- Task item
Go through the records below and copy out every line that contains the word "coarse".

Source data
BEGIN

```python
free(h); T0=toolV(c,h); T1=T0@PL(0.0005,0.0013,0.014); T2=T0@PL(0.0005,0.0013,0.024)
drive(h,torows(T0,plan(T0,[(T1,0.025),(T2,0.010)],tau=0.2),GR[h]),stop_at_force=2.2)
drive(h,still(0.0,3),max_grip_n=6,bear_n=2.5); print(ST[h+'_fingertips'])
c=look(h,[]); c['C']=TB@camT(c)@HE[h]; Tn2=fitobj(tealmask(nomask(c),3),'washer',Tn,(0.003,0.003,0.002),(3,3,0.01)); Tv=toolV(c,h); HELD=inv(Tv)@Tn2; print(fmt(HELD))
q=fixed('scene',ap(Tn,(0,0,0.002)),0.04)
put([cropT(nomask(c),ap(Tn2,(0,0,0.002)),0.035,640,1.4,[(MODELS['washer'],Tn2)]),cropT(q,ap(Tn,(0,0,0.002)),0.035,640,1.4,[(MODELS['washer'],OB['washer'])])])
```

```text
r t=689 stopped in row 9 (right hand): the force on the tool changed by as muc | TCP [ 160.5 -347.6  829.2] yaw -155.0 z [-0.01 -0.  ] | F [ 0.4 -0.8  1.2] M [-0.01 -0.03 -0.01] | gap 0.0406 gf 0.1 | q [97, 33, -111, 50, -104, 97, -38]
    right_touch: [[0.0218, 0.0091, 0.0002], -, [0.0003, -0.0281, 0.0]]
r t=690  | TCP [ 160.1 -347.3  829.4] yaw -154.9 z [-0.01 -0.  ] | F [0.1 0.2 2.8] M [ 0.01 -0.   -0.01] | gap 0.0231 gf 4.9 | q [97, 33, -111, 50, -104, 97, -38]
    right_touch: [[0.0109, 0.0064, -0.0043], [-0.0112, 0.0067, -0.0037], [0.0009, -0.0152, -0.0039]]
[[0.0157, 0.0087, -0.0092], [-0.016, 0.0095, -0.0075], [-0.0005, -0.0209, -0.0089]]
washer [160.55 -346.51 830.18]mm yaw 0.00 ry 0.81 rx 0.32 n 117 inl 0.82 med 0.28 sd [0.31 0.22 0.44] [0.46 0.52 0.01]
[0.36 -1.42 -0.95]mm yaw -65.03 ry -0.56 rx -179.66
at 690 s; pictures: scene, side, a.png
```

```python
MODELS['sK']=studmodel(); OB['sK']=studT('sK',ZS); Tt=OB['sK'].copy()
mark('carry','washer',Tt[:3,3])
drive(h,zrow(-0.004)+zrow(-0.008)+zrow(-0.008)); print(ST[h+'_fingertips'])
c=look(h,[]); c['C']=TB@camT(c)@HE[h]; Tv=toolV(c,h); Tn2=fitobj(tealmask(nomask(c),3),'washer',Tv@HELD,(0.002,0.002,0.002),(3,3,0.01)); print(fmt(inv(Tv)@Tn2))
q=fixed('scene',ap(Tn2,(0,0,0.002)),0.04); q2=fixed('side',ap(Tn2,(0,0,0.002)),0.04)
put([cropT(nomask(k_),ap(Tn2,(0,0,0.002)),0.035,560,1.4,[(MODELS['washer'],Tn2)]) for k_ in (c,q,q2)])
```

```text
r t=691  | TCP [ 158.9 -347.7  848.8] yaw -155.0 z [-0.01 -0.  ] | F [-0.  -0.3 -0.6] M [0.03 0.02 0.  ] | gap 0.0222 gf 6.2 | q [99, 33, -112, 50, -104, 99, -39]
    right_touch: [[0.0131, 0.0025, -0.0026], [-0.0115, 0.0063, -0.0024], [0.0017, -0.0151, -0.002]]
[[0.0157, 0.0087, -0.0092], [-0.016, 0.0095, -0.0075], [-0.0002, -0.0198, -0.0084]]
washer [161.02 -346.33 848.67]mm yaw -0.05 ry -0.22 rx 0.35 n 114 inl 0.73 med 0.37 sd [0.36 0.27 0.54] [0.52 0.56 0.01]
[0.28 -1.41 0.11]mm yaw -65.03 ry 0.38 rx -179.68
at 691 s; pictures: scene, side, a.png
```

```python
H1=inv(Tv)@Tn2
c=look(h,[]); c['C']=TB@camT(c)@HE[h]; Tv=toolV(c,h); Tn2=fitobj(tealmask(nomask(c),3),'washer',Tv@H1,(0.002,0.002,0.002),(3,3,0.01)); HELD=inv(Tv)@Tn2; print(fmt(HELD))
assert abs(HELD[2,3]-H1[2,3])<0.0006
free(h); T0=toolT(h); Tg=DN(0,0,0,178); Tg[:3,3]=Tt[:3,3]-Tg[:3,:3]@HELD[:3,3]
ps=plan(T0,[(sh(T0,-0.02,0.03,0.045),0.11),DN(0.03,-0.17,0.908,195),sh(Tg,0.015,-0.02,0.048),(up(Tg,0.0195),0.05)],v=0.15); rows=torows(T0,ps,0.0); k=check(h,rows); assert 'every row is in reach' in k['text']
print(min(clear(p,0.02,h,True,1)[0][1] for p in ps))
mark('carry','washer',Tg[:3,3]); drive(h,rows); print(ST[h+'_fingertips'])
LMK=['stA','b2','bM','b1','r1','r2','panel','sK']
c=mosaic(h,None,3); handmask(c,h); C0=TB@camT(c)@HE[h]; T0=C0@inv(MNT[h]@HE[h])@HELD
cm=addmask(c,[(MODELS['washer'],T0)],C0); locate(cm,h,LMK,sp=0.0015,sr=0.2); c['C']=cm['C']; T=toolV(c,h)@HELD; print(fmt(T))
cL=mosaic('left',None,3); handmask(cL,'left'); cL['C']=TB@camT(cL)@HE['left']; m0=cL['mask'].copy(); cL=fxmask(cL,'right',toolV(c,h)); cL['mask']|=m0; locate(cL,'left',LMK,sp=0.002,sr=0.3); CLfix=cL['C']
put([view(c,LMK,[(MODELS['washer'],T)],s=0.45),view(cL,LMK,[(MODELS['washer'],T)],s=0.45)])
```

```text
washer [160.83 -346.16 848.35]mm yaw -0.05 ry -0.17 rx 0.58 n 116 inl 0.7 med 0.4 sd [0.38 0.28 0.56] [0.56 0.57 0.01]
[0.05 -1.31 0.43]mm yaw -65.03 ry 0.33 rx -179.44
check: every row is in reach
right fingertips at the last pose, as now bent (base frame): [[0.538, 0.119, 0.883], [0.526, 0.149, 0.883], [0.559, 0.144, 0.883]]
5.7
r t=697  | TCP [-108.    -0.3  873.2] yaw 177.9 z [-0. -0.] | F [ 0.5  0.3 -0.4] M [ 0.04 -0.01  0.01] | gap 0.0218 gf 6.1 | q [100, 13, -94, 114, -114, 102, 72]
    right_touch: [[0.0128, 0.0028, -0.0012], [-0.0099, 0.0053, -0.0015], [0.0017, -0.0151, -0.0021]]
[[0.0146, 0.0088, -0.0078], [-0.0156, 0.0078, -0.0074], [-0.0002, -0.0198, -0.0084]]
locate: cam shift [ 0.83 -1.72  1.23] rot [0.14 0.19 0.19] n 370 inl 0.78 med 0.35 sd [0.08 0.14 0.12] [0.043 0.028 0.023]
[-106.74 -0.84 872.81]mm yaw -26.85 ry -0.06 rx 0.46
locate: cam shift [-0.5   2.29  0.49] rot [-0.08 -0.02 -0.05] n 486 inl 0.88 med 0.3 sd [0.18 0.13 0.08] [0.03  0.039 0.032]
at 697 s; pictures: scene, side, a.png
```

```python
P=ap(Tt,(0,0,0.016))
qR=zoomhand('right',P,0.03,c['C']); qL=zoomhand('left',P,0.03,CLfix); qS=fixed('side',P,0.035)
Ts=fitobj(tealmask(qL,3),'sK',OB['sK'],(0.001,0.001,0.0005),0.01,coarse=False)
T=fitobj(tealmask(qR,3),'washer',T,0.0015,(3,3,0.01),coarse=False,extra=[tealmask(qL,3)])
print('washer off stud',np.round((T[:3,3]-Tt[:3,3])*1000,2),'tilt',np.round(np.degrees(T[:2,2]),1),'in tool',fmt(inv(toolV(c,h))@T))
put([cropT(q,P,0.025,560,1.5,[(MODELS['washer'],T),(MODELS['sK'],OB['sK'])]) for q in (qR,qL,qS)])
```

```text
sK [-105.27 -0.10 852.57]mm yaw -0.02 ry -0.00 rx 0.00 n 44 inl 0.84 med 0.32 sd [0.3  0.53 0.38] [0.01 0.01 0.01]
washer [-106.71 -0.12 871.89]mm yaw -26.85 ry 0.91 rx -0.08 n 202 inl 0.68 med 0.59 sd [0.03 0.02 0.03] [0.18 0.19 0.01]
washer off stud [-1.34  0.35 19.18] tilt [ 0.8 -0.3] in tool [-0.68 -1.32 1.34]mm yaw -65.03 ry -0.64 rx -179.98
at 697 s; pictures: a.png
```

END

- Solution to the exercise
Ts=fitobj(tealmask(qL,3),'sK',OB['sK'],(0.001,0.001,0.0005),0.01,coarse=False)
T=fitobj(tealmask(qR,3),'washer',T,0.0015,(3,3,0.01),coarse=False,extra=[tealmask(qL,3)])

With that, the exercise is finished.